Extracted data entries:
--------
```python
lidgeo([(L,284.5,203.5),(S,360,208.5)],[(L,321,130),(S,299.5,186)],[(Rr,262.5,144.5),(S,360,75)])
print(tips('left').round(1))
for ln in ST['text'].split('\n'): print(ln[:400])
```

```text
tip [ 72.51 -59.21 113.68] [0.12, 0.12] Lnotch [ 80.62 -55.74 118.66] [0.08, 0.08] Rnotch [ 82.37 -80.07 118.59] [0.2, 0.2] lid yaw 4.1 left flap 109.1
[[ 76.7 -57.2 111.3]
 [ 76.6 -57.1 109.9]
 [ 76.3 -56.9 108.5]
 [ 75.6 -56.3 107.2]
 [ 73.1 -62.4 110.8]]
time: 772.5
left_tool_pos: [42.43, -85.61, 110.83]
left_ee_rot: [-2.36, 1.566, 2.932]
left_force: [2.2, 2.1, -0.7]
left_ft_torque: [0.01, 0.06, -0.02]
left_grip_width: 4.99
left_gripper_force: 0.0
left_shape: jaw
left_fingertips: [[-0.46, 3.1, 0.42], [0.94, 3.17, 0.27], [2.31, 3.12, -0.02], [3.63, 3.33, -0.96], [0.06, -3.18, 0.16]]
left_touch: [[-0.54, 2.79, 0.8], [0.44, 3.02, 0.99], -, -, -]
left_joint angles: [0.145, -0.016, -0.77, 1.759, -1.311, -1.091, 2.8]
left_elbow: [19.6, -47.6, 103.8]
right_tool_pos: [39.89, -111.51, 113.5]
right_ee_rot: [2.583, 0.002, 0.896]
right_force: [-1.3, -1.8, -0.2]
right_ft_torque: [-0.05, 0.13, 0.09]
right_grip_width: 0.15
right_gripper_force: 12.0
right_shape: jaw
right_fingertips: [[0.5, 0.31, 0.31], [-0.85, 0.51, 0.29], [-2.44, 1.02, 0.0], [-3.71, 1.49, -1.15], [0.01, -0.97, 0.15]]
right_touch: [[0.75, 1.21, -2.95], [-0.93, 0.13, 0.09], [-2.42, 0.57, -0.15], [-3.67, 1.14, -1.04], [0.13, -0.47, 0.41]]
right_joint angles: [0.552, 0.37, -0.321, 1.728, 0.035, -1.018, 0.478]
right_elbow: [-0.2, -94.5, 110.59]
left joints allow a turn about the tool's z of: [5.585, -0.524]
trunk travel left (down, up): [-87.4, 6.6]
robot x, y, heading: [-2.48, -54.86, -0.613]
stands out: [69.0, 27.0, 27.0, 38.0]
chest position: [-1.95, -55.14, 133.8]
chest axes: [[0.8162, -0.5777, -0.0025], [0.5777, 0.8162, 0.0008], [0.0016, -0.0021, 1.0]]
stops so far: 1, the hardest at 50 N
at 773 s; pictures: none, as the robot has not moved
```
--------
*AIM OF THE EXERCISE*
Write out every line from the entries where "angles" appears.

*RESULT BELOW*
left_joint angles: [0.145, -0.016, -0.77, 1.759, -1.311, -1.091, 2.8]
right_joint angles: [0.552, 0.37, -0.321, 1.728, 0.035, -1.018, 0.478]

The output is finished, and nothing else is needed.